I sat on the blue chair and told about Mrs. Lynx and the water hose. “I think she got water up her nose.”

Mary Lee and Bree laughed, which made me smile, too. Maybe visiting a hospital wasn’t so bad.

Then a nurse came in. When she saw us, she said, “Oh, I can come back later.”

“No, please,” Mary Ann said. “Will you show my friends your stethoscope?”

Uh-oh.

Bree said, “Yes, I want to hear my heartbeat!”

The nurse put the stethoscope in her ears and held the circle part to Bree’s chest. “Yes, you are alive,” she said.

She put the stethoscope into Bree’s ears. Bree held the circle part to her own chest. She closed her eyes to listen. “THUMpa, THUMpa, THUMpa.”

She opened her eyes and smiled at the nurse. “Thanks!”

“You next?” the nurse asked me.

Danger! Danger! I had to think fast.

“No! Just let me listen,” I said. Or did I yell it?

“You don’t have to be scared. It won’t hurt you,” the nurse said.

“No.”

The nurse shrugged, “OK.”

She put the stethoscope into my ears and I held the circle to my chest. I closed my eyes to listen.

Nothing.

Silence.

I said, “THUMpa, THUMpa, THUMpa.”

I opened my eyes.

Mary Lee was frowning at me. “Can I listen to your heart?”

“No!” That time, I did yell.

I handed the stethoscope back to the nurse.

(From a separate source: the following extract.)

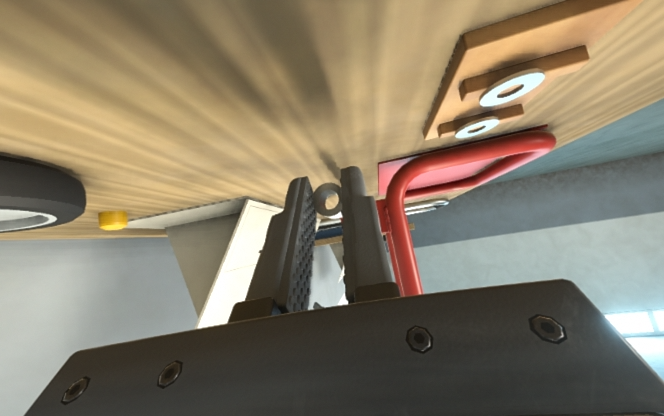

And my bligfa hurt. I had never felt so alien. If an Earthling doctor or nurse ever tried to listen to my heartbeat, they would think I was dead. Because I didn’t have a heart to beat. Would I ever get to go home to Bix?

The nurse stuck a thermometer in Mary Lee’s mouth. When it beeped she took it out and said, “Back down to normal.”

Chief Glendale said, “Good. We were worried last night when it was so high.”

I asked Mary Lee, “Why can’t you march in the parade on Saturday?”

Her dad answered first. “The doctor said no P.E. class or anything active for two weeks.

Mary Lee said, “Oh, Dad. Please! I’ve done the F.O.P. parade every year.”

Her dad just shook his head.

But that wasn’t fair. Mary Lee had done so much of the planning. She needed to be at the parade. I blurted out, “I’ll think of something.”

“Really?” Mary Lee’s frown changed to a big grin. “You really thought of something for Bree and Freddy’s birthday party. I bet you’ll think of some way to get me into the parade.”

“Yes, I will.” I had no idea how I would do it. But I had just promised. And I keep my promises.

Parade planning was harder than I thought. Earthling girls think Bix boys have all the answers. And that wasn’t good.